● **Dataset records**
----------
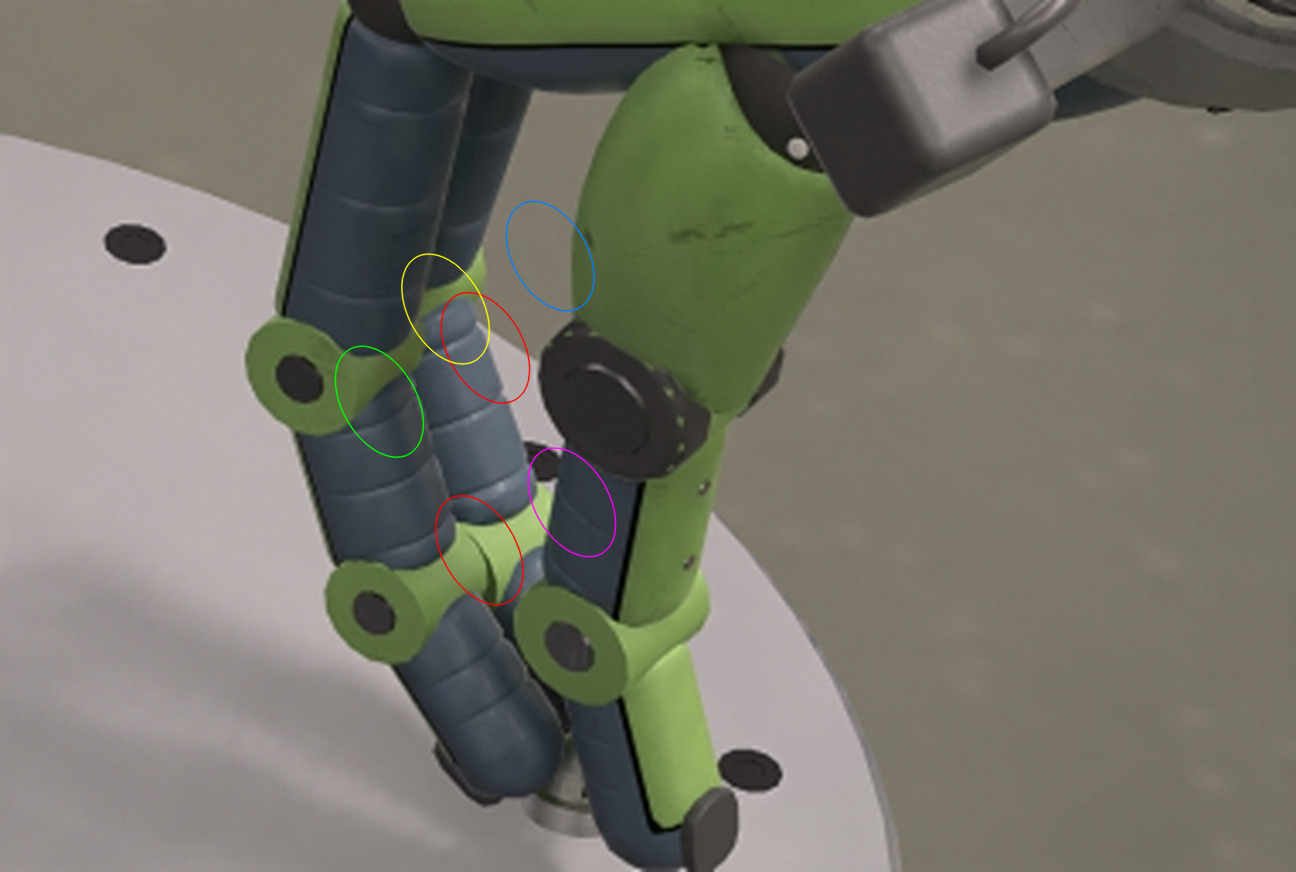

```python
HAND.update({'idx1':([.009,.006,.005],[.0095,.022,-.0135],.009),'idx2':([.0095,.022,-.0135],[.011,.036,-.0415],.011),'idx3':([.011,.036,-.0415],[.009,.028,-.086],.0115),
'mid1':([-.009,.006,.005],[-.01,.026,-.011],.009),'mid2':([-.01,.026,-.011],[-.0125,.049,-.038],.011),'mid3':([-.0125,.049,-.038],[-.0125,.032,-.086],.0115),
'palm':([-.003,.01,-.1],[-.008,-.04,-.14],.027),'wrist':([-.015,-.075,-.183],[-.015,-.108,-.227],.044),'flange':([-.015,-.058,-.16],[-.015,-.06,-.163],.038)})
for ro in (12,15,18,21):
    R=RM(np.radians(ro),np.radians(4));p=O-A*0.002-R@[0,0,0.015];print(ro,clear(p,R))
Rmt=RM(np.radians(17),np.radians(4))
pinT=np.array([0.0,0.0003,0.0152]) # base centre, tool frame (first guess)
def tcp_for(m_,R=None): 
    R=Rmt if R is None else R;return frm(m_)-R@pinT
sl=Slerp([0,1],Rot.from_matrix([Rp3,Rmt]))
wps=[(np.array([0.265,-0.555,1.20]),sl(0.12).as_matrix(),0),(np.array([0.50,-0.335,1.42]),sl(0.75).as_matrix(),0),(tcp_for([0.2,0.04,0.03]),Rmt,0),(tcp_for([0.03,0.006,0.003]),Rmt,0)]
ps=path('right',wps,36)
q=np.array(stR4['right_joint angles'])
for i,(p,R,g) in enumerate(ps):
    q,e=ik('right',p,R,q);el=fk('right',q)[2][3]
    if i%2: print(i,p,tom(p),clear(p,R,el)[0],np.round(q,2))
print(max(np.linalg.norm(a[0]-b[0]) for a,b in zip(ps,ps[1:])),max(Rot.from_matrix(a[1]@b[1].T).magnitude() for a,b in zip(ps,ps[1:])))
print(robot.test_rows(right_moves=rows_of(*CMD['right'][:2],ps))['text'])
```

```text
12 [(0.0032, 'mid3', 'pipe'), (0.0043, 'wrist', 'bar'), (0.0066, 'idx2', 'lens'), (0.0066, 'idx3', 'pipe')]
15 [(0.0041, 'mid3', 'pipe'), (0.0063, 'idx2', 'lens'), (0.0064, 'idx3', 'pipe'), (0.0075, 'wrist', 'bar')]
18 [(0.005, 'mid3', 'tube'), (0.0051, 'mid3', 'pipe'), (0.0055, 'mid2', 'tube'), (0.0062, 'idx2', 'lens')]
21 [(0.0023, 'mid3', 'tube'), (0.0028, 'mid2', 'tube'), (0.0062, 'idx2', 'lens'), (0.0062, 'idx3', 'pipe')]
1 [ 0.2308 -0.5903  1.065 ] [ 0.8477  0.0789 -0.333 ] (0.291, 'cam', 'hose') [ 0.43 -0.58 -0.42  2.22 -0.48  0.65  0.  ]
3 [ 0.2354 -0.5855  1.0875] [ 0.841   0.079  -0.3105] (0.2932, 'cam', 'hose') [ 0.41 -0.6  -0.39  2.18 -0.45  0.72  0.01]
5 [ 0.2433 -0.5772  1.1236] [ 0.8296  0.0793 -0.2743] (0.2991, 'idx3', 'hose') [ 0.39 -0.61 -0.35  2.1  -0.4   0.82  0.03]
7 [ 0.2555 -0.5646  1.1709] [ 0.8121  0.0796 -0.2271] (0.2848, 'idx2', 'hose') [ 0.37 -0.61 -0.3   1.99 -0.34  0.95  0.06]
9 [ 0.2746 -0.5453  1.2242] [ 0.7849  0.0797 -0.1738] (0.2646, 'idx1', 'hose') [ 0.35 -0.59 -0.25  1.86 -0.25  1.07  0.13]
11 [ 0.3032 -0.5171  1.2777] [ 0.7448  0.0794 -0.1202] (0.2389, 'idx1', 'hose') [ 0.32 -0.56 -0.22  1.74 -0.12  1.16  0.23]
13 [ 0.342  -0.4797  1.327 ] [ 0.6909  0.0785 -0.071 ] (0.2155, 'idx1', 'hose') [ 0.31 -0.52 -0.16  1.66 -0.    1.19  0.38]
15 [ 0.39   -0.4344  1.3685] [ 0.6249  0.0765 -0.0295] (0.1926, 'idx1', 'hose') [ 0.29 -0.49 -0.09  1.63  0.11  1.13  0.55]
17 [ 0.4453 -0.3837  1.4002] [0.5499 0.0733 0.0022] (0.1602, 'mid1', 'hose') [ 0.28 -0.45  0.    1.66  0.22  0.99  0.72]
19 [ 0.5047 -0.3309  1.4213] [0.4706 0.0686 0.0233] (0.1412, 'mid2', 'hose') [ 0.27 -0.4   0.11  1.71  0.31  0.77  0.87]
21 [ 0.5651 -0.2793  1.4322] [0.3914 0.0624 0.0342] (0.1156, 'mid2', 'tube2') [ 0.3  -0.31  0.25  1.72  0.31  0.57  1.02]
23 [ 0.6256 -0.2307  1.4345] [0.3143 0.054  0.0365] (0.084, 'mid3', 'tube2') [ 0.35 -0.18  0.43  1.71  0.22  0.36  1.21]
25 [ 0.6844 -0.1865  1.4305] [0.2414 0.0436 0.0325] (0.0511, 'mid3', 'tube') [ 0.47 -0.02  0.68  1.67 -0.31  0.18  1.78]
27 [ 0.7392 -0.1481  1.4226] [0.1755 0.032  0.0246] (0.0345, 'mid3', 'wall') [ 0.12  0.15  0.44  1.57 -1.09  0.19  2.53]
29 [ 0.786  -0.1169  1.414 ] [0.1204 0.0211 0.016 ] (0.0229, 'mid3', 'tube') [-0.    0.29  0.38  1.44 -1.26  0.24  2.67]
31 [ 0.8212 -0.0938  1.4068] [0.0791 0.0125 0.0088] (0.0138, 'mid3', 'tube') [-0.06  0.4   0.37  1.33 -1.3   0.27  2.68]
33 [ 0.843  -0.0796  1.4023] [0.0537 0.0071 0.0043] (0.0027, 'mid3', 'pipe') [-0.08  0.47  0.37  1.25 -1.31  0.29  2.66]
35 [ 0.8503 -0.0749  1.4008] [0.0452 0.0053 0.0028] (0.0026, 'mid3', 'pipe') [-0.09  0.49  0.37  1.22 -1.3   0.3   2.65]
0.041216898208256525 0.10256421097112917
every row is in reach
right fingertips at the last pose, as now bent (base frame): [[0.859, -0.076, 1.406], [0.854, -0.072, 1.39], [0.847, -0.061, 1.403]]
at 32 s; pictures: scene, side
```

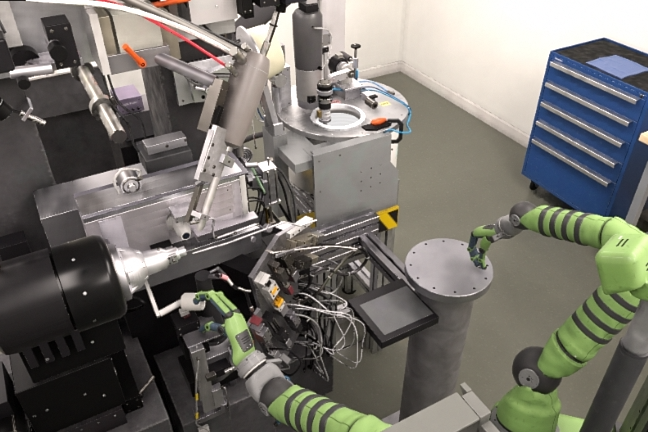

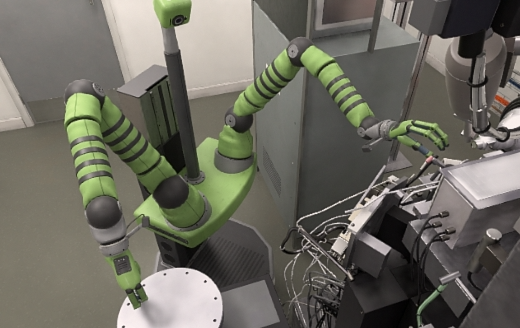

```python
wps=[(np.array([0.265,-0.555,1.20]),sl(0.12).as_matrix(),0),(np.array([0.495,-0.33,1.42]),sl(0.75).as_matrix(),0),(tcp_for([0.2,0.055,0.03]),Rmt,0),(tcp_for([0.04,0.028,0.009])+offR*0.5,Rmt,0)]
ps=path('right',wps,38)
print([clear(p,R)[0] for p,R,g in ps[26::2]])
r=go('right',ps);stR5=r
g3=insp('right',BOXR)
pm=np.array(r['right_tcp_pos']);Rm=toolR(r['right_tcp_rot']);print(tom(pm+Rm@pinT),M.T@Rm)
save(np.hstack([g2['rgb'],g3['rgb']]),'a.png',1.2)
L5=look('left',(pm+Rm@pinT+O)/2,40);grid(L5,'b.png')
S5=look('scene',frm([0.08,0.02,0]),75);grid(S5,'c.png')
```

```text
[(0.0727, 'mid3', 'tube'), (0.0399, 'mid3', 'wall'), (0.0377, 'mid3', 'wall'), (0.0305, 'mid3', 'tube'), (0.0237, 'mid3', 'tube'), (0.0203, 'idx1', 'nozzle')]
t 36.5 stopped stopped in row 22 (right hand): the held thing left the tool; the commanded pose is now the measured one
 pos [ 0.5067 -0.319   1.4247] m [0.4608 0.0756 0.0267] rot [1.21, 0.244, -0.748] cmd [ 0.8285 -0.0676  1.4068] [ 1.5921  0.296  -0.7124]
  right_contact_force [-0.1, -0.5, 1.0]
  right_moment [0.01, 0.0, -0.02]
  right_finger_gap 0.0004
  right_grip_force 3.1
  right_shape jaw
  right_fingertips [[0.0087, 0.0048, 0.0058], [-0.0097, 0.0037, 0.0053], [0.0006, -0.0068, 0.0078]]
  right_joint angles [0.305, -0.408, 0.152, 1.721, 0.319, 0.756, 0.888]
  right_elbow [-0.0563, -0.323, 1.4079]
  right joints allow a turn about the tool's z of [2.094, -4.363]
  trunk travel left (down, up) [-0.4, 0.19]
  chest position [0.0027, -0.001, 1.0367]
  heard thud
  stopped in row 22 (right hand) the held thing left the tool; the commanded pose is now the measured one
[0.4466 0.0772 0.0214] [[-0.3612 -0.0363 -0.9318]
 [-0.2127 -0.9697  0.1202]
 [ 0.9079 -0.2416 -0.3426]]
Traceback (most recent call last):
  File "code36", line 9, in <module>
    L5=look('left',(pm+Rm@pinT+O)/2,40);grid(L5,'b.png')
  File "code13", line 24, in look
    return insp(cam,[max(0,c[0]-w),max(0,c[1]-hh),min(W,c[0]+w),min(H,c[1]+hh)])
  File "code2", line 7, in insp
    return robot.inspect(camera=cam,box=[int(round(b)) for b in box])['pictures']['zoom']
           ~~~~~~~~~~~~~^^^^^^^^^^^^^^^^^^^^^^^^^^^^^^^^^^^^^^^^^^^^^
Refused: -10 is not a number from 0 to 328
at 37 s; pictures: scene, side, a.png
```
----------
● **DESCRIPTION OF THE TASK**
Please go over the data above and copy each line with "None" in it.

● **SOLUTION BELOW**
def tcp_for(m_,R=None): 
    R=Rmt if R is None else R;return frm(m_)-R@pinT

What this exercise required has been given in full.